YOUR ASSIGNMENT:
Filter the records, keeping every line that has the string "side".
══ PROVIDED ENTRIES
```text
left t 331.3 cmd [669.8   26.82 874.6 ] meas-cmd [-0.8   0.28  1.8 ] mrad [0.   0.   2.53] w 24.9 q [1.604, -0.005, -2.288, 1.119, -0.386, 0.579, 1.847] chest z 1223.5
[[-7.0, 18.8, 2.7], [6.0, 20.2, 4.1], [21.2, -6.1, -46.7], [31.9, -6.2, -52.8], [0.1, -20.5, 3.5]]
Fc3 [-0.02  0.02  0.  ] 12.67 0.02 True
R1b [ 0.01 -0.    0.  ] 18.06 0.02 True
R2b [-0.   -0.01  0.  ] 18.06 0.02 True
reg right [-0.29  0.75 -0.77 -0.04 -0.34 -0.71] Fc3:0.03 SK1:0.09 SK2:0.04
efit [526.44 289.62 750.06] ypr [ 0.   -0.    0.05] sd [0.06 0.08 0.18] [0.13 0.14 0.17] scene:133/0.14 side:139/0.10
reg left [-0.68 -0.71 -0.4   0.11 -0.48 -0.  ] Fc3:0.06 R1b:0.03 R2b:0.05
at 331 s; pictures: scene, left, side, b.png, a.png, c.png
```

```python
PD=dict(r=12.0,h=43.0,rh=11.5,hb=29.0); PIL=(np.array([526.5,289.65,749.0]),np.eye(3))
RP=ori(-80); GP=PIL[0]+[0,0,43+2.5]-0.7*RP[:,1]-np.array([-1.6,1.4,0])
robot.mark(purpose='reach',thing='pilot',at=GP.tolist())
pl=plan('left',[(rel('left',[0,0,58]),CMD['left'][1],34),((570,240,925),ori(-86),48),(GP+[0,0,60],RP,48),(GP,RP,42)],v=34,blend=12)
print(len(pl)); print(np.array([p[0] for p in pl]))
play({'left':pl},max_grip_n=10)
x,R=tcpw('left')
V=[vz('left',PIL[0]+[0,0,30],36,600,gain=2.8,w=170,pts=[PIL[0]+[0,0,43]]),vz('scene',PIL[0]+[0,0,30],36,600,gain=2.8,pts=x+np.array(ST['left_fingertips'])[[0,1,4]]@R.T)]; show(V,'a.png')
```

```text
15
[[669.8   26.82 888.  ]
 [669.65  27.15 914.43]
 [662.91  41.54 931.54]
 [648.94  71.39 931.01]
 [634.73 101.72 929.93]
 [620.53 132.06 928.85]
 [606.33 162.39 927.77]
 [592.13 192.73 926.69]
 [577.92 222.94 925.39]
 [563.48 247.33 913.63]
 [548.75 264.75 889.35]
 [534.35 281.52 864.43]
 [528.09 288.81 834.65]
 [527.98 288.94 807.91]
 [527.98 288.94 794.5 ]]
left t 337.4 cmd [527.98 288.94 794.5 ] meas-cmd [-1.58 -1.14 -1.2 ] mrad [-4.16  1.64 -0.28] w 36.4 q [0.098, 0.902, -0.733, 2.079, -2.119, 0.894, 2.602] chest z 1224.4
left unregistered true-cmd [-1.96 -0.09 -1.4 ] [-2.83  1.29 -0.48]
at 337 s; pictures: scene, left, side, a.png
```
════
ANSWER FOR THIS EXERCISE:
efit [526.44 289.62 750.06] ypr [ 0.   -0.    0.05] sd [0.06 0.08 0.18] [0.13 0.14 0.17] scene:133/0.14 side:139/0.10
at 331 s; pictures: scene, left, side, b.png, a.png, c.png
at 337 s; pictures: scene, left, side, a.png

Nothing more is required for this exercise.